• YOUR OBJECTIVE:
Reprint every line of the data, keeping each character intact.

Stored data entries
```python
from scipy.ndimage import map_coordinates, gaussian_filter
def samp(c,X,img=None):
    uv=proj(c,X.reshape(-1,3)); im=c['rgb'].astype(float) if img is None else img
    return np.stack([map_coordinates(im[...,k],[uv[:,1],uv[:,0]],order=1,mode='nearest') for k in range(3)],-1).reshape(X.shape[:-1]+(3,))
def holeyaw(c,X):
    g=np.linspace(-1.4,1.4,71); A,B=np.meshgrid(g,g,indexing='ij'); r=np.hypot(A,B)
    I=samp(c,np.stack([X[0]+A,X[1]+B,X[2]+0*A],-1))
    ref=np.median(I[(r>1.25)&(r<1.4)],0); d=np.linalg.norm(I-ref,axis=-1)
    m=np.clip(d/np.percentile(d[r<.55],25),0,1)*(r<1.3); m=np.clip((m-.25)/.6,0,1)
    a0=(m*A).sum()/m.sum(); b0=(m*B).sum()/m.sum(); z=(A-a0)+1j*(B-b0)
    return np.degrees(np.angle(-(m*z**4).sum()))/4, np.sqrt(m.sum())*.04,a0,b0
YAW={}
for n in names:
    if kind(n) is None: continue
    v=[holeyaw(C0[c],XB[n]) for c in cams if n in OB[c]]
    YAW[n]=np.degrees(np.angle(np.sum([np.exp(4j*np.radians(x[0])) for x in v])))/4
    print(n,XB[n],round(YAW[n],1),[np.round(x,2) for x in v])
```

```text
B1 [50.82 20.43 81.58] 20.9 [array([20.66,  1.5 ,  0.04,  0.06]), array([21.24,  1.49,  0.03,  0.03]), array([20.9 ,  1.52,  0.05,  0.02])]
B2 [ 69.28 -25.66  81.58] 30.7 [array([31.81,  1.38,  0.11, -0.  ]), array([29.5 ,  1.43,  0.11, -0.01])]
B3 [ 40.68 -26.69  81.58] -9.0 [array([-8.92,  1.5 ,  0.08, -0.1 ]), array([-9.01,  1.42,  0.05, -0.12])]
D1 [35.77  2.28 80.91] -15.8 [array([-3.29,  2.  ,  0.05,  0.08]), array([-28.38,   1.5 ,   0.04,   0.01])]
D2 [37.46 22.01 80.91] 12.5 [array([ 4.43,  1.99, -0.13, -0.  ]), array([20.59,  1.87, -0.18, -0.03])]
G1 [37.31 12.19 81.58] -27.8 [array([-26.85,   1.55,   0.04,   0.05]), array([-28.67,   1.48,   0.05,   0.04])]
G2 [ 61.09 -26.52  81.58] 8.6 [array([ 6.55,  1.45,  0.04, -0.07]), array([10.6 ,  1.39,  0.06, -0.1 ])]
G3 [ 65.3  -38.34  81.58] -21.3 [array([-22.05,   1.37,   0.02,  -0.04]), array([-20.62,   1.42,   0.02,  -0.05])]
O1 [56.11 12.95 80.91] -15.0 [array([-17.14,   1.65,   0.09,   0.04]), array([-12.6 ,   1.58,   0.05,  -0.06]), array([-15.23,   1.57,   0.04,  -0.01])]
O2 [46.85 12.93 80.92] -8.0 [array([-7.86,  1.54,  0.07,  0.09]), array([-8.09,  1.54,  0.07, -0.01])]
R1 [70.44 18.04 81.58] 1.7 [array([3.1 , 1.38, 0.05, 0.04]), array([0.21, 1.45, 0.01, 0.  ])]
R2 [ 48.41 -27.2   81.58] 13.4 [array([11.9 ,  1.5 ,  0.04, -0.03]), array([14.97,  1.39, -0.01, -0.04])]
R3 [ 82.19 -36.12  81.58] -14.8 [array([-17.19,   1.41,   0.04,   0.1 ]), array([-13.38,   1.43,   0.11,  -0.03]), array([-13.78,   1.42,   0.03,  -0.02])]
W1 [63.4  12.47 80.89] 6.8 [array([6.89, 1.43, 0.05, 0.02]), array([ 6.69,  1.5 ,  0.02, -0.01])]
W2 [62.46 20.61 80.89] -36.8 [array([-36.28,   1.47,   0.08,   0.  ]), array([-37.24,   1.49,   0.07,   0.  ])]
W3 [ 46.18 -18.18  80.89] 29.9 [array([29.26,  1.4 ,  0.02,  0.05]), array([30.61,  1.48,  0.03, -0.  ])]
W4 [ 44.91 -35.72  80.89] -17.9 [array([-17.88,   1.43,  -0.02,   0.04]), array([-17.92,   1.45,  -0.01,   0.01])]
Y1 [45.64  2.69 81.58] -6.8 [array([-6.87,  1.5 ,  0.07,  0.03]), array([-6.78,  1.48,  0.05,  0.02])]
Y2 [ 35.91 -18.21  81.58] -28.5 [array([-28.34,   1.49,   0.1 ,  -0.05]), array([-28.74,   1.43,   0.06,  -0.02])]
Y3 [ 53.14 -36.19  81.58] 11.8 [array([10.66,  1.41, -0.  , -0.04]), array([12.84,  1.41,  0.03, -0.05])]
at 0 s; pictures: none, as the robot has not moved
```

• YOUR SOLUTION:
```python
from scipy.ndimage import map_coordinates, gaussian_filter
def samp(c,X,img=None):
    uv=proj(c,X.reshape(-1,3)); im=c['rgb'].astype(float) if img is None else img
    return np.stack([map_coordinates(im[...,k],[uv[:,1],uv[:,0]],order=1,mode='nearest') for k in range(3)],-1).reshape(X.shape[:-1]+(3,))
def holeyaw(c,X):
    g=np.linspace(-1.4,1.4,71); A,B=np.meshgrid(g,g,indexing='ij'); r=np.hypot(A,B)
    I=samp(c,np.stack([X[0]+A,X[1]+B,X[2]+0*A],-1))
    ref=np.median(I[(r>1.25)&(r<1.4)],0); d=np.linalg.norm(I-ref,axis=-1)
    m=np.clip(d/np.percentile(d[r<.55],25),0,1)*(r<1.3); m=np.clip((m-.25)/.6,0,1)
    a0=(m*A).sum()/m.sum(); b0=(m*B).sum()/m.sum(); z=(A-a0)+1j*(B-b0)
    return np.degrees(np.angle(-(m*z**4).sum()))/4, np.sqrt(m.sum())*.04,a0,b0
YAW={}
for n in names:
    if kind(n) is None: continue
    v=[holeyaw(C0[c],XB[n]) for c in cams if n in OB[c]]
    YAW[n]=np.degrees(np.angle(np.sum([np.exp(4j*np.radians(x[0])) for x in v])))/4
    print(n,XB[n],round(YAW[n],1),[np.round(x,2) for x in v])
```

```text
B1 [50.82 20.43 81.58] 20.9 [array([20.66,  1.5 ,  0.04,  0.06]), array([21.24,  1.49,  0.03,  0.03]), array([20.9 ,  1.52,  0.05,  0.02])]
B2 [ 69.28 -25.66  81.58] 30.7 [array([31.81,  1.38,  0.11, -0.  ]), array([29.5 ,  1.43,  0.11, -0.01])]
B3 [ 40.68 -26.69  81.58] -9.0 [array([-8.92,  1.5 ,  0.08, -0.1 ]), array([-9.01,  1.42,  0.05, -0.12])]
D1 [35.77  2.28 80.91] -15.8 [array([-3.29,  2.  ,  0.05,  0.08]), array([-28.38,   1.5 ,   0.04,   0.01])]
D2 [37.46 22.01 80.91] 12.5 [array([ 4.43,  1.99, -0.13, -0.  ]), array([20.59,  1.87, -0.18, -0.03])]
G1 [37.31 12.19 81.58] -27.8 [array([-26.85,   1.55,   0.04,   0.05]), array([-28.67,   1.48,   0.05,   0.04])]
G2 [ 61.09 -26.52  81.58] 8.6 [array([ 6.55,  1.45,  0.04, -0.07]), array([10.6 ,  1.39,  0.06, -0.1 ])]
G3 [ 65.3  -38.34  81.58] -21.3 [array([-22.05,   1.37,   0.02,  -0.04]), array([-20.62,   1.42,   0.02,  -0.05])]
O1 [56.11 12.95 80.91] -15.0 [array([-17.14,   1.65,   0.09,   0.04]), array([-12.6 ,   1.58,   0.05,  -0.06]), array([-15.23,   1.57,   0.04,  -0.01])]
O2 [46.85 12.93 80.92] -8.0 [array([-7.86,  1.54,  0.07,  0.09]), array([-8.09,  1.54,  0.07, -0.01])]
R1 [70.44 18.04 81.58] 1.7 [array([3.1 , 1.38, 0.05, 0.04]), array([0.21, 1.45, 0.01, 0.  ])]
R2 [ 48.41 -27.2   81.58] 13.4 [array([11.9 ,  1.5 ,  0.04, -0.03]), array([14.97,  1.39, -0.01, -0.04])]
R3 [ 82.19 -36.12  81.58] -14.8 [array([-17.19,   1.41,   0.04,   0.1 ]), array([-13.38,   1.43,   0.11,  -0.03]), array([-13.78,   1.42,   0.03,  -0.02])]
W1 [63.4  12.47 80.89] 6.8 [array([6.89, 1.43, 0.05, 0.02]), array([ 6.69,  1.5 ,  0.02, -0.01])]
W2 [62.46 20.61 80.89] -36.8 [array([-36.28,   1.47,   0.08,   0.  ]), array([-37.24,   1.49,   0.07,   0.  ])]
W3 [ 46.18 -18.18  80.89] 29.9 [array([29.26,  1.4 ,  0.02,  0.05]), array([30.61,  1.48,  0.03, -0.  ])]
W4 [ 44.91 -35.72  80.89] -17.9 [array([-17.88,   1.43,  -0.02,   0.04]), array([-17.92,   1.45,  -0.01,   0.01])]
Y1 [45.64  2.69 81.58] -6.8 [array([-6.87,  1.5 ,  0.07,  0.03]), array([-6.78,  1.48,  0.05,  0.02])]
Y2 [ 35.91 -18.21  81.58] -28.5 [array([-28.34,   1.49,   0.1 ,  -0.05]), array([-28.74,   1.43,   0.06,  -0.02])]
Y3 [ 53.14 -36.19  81.58] 11.8 [array([10.66,  1.41, -0.  , -0.04]), array([12.84,  1.41,  0.03, -0.05])]
at 0 s; pictures: none, as the robot has not moved
```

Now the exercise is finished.